クライスラー(現フィアット・クライスラー)は1982年、ダッジ・ブランドのFFコンパクトカー「オムニ」の上級グレード名を「024」から「チャージャー」に改め、さらに翌1983年には車名からオムニが外れ単なるチャージャーとなりました。このような経緯で誕生した2代目チャージャーは、大排気量エンジン搭載のマッスルカーであった初代チャージャーとはクラスやキャラクターが全く異なっていました。
エンジンは直4のみ
「プリマス・ホライズン」などと共通の「Lプラットフォーム」に架装されるボディは、2ボックス型の3ドアハッチバックのみの設定でした。スタイリングは直線基調で、太いCピラーと角型4灯式ヘッドランプを備えていました。ボディ・ディメンションは全長4,440mm×全幅1,679mm×全高1,290mm、ホイールベース2,450mmでした。

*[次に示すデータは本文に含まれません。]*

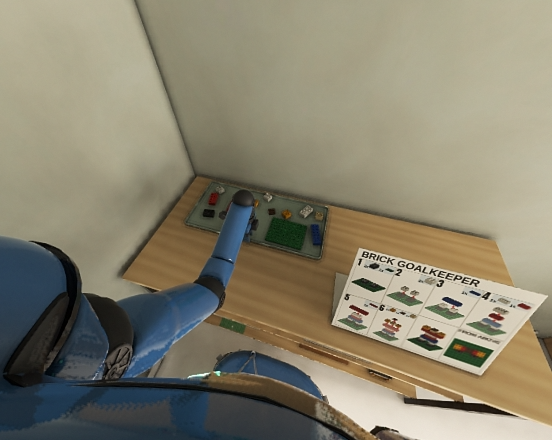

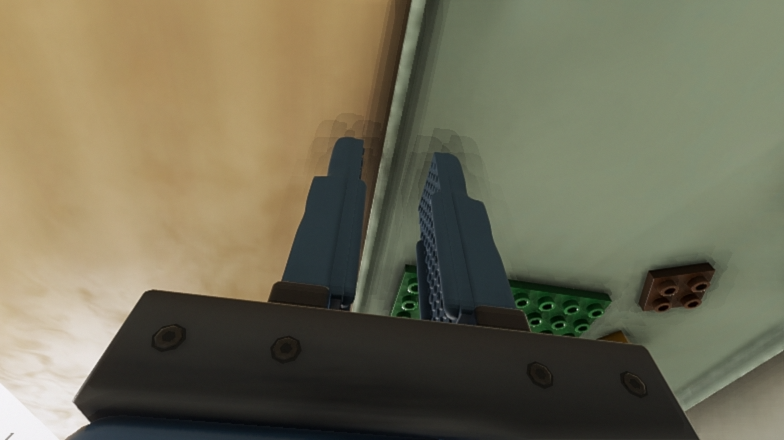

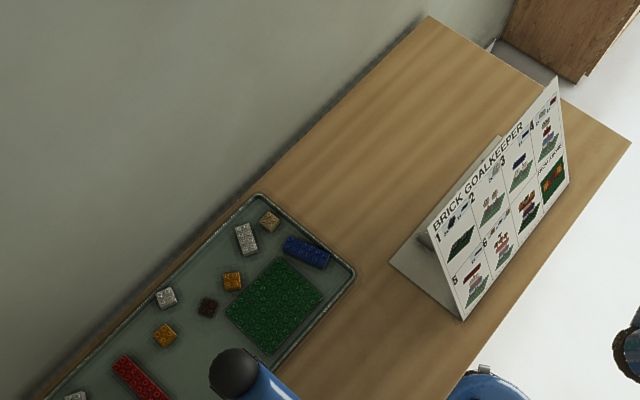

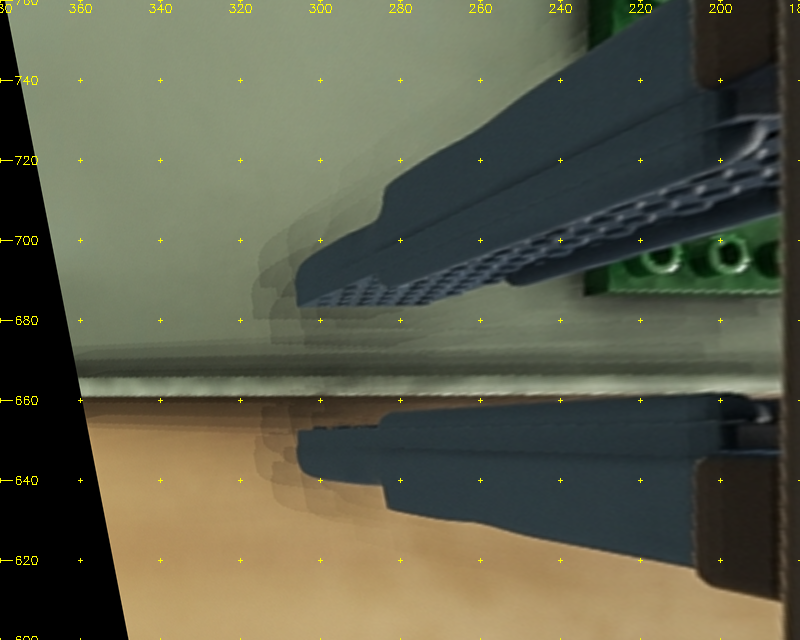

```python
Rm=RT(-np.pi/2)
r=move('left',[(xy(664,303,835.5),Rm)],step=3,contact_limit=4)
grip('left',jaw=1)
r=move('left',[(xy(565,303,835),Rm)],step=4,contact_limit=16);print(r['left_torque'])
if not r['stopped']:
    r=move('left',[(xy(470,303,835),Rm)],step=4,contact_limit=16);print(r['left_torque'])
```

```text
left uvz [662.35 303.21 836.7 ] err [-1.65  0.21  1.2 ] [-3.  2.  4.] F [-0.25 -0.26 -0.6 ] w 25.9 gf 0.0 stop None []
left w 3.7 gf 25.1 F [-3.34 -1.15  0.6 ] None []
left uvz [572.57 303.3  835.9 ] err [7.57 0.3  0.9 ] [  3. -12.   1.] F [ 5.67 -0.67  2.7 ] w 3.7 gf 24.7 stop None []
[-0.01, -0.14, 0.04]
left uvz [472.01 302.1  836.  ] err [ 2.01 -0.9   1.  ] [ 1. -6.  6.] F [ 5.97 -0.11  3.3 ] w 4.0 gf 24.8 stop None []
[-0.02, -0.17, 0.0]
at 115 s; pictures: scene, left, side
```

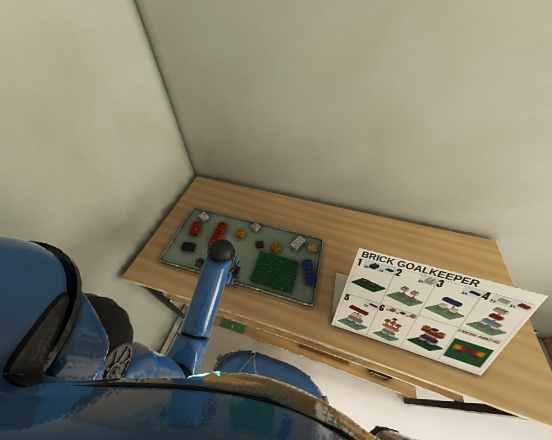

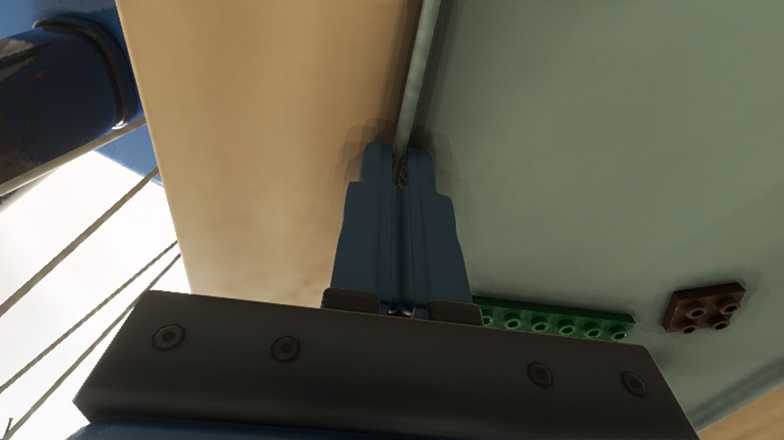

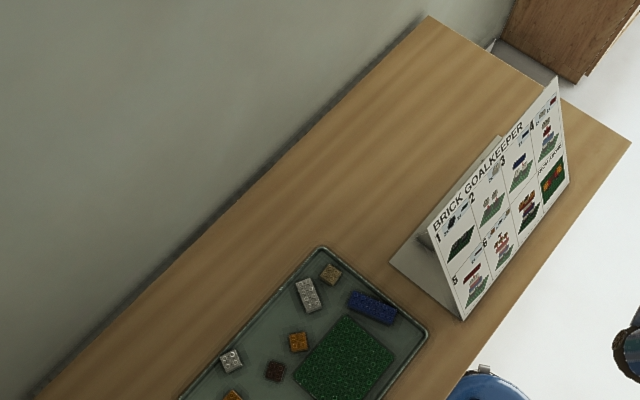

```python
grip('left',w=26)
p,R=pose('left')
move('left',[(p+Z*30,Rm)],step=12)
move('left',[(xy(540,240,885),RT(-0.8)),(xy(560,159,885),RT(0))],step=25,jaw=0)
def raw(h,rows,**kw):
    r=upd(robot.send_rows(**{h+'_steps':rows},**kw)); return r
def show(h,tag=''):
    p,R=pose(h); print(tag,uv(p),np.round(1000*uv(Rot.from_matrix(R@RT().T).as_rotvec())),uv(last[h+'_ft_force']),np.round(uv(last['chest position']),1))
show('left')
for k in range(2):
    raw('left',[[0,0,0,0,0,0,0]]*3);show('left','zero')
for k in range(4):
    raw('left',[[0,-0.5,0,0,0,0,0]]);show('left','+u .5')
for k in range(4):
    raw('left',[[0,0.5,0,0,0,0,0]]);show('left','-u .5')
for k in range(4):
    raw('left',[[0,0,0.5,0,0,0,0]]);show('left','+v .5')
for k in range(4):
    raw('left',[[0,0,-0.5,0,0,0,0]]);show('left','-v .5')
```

このディメンションは、初代チャージャーと比較すると二回り以上もコンパクトなものでした。エンジンは当初、1.6L直4SOHCシングル・キャブレター仕様(最高出力65ps/最大トルク12kgm)と、2.2L直4SOHCシングル・キャブレター仕様(最高出力97ps/最大トルク16.4kgm)の2種類が用意されました。エンジン・ラインナップの面でも、3.7~7.2Lを搭載した初代から大幅にダウンサイジングされました。
トランスミッションは、1.6Lには4速MTが、2.2Lには5速MTが組み合わせられました。また、ステアリング形式はロック・トゥ・ロック3.6回転のラック&ピニオン式が採用されました。ブレーキはフロントがベンチレーテッド・ディスク式、リアがドラム式で、ホイール&タイヤは5J×13インチホイール+165/80R13タイヤの組み合わせが装着されました。
ハイパフォーマンス版「シェルビー」も用意
また、ハイパフォーマンス版として最高出力が109psまで高められた2.2Lエンジン、強化された足回りやブレーキ、クイックなステアリングレシオ、専用フロントマスクなどが備わる「シェルビー」がラインナップされました。その後1984年に、シェルビー用エンジンの最高出力が112psに向上するとともに、3速トルコン式ATがオプション設定されました。
追って翌1985年には、2.2L直4SOHC電子燃料噴射ターボエンジン(最高出力148ps/最大トルク23.1kgm)を搭載する「シェルビーターボ」が追加されました。さらに1987年、2.2Lターボエンジンのアウトプットを最高出力177ps/最大トルク24.2kgmまで高めて搭載し、コニ製の車高調整式ダンパーやZ規格のタイヤなどが備わる「シェルビーGLHS」がリリースされました。
パフォーマンスは最高速度が217km/hに達するなど、ベースモデルと比較するとはるかに高いものでした。そしてこの年、プラットフォームを共有する「ダッジ・デイトナ」に統合される形で生産終了となりました。